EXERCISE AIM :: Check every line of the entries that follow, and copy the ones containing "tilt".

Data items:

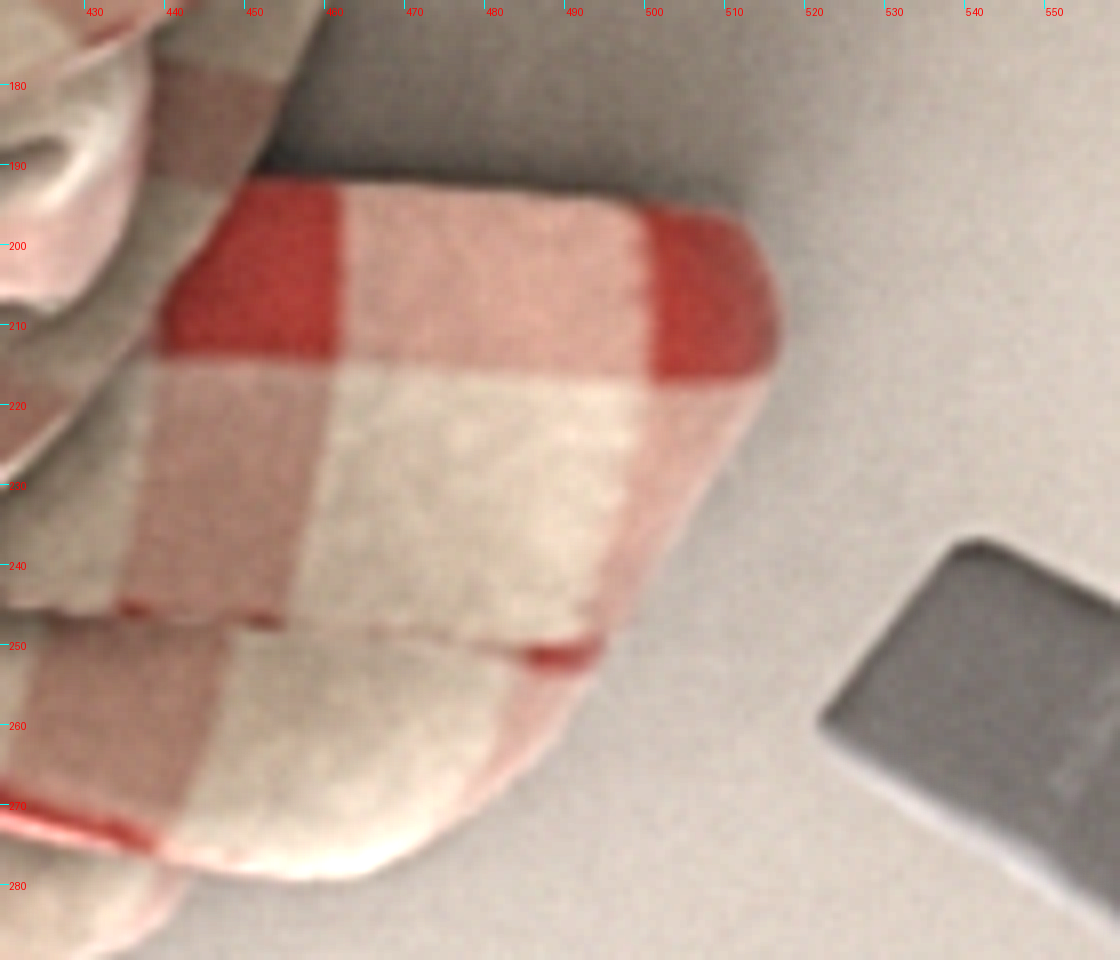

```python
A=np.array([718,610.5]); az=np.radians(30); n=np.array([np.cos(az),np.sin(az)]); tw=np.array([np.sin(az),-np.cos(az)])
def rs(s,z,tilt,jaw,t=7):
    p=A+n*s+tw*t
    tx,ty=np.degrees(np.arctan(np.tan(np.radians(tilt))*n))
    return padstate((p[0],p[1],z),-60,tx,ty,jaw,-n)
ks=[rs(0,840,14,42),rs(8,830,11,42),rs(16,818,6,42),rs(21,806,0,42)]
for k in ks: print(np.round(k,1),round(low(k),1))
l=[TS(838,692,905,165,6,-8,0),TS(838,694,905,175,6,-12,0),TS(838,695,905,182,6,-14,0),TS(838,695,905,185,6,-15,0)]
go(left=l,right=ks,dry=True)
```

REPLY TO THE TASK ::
def rs(s,z,tilt,jaw,t=7):
    tx,ty=np.degrees(np.arctan(np.tan(np.radians(tilt))*n))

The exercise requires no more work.